S12J Venture Capital the preserve of institutional investors
Moneyweb
Section 12J (S12J) Venture Capital Companies (VCC) have grown from relative obscurity to an attractive opportunity for investors and business ventures alike as tax rules have become lenient to support industry and the economy.
Funding remains one of the biggest challenges for startup businesses, and S12J of the Income Tax Act was introduced in 2009 to encourage financiers to invest in small businesses.
Jonty Sacks, director at financial firm Jaltech, says: “To date, there are over 100 VCCs registered with the South African Revenue Service under the S12J umbrella and the investor appetite for the investment vehicle is growing rapidly.”
What makes the S12J regime so alluring is the fact that most private investors have neither access to these types of investments, nor the expertise to gauge the opportunities, and hence the playing fields is often the preserve of institutional investors.
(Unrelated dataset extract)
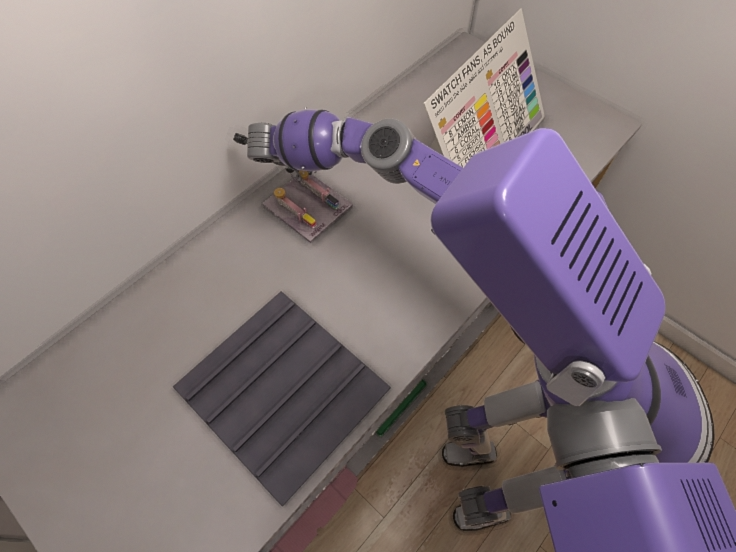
With S12J, high-net individuals or smaller groups can now reap similar rewards by getting in.
The upfront tax deduction is also a significant benefit for these VCC investors.
Alternative exchange ZAR X has geared up with Jaltech to start listing S12J VCCs. ZAR X chief executive Etienne Nel says the exchange is ideally positioned for the S12J market, because it imposes S12J-specific trading restrictions on a real-time basis.
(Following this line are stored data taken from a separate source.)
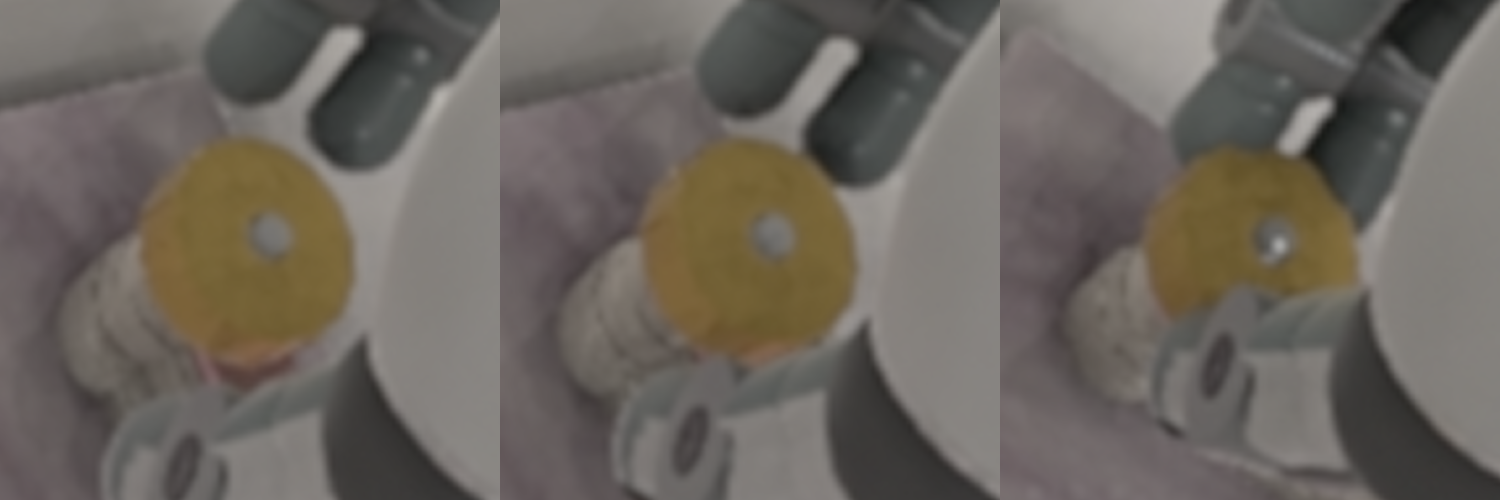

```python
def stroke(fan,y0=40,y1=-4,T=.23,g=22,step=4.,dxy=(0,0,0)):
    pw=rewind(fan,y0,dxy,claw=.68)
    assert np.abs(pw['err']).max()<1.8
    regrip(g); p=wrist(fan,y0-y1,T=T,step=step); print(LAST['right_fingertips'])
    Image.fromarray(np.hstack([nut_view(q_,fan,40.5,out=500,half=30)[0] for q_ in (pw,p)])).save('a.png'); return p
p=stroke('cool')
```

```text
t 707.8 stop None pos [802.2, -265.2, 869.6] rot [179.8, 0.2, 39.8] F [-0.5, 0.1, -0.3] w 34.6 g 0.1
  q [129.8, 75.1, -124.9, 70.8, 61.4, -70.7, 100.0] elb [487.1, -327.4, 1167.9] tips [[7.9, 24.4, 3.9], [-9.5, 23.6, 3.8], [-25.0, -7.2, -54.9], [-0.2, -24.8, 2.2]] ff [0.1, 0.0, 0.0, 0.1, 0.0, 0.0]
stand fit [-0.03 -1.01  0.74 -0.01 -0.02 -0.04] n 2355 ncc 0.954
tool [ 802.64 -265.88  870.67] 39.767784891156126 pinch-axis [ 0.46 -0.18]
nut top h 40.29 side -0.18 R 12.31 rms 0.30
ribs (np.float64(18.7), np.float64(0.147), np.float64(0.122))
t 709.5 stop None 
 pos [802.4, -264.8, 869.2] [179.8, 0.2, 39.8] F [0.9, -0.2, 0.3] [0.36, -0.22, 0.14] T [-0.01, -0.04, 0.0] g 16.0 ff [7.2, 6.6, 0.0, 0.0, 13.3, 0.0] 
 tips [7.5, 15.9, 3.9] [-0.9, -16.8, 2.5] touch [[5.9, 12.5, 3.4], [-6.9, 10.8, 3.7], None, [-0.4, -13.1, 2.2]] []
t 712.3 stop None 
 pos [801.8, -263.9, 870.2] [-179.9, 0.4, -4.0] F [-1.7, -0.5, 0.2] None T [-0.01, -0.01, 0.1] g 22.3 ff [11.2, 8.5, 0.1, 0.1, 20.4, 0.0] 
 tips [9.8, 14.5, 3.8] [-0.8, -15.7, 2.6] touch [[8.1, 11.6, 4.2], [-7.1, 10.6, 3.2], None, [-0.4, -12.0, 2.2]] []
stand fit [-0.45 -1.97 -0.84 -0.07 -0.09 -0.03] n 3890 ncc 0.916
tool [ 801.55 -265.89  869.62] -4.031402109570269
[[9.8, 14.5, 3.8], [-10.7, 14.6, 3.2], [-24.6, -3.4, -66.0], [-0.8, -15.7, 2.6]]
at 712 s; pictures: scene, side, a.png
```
“This means that VCCs have tight control over investor activity and can, therefore, maintain compliance,” says Nel. “Investors gain access to opportunities that are not otherwise available in the financial markets. Companies gain access to a pool of capital that would otherwise be unavailable. And the whole economy benefits.
Due to regulation and the structural funding imbalance between the capital market and the collective investment schemes industry, asset managers are in effect restricted to investing in securities with large market capitalisation.
It is therefore difficult for innovative small- and medium-sized companies to raise capital from asset managers. They need direct access to retail investors or bespoke asset managers who can invest in smaller companies. Only severe disruption will return the financial markets to any sense of reality and social relevance.
“Now ZAR X will open up an entirely new investment market that will open up portals to institutional funders, who usually have very specific investment mandates,” says Sacks.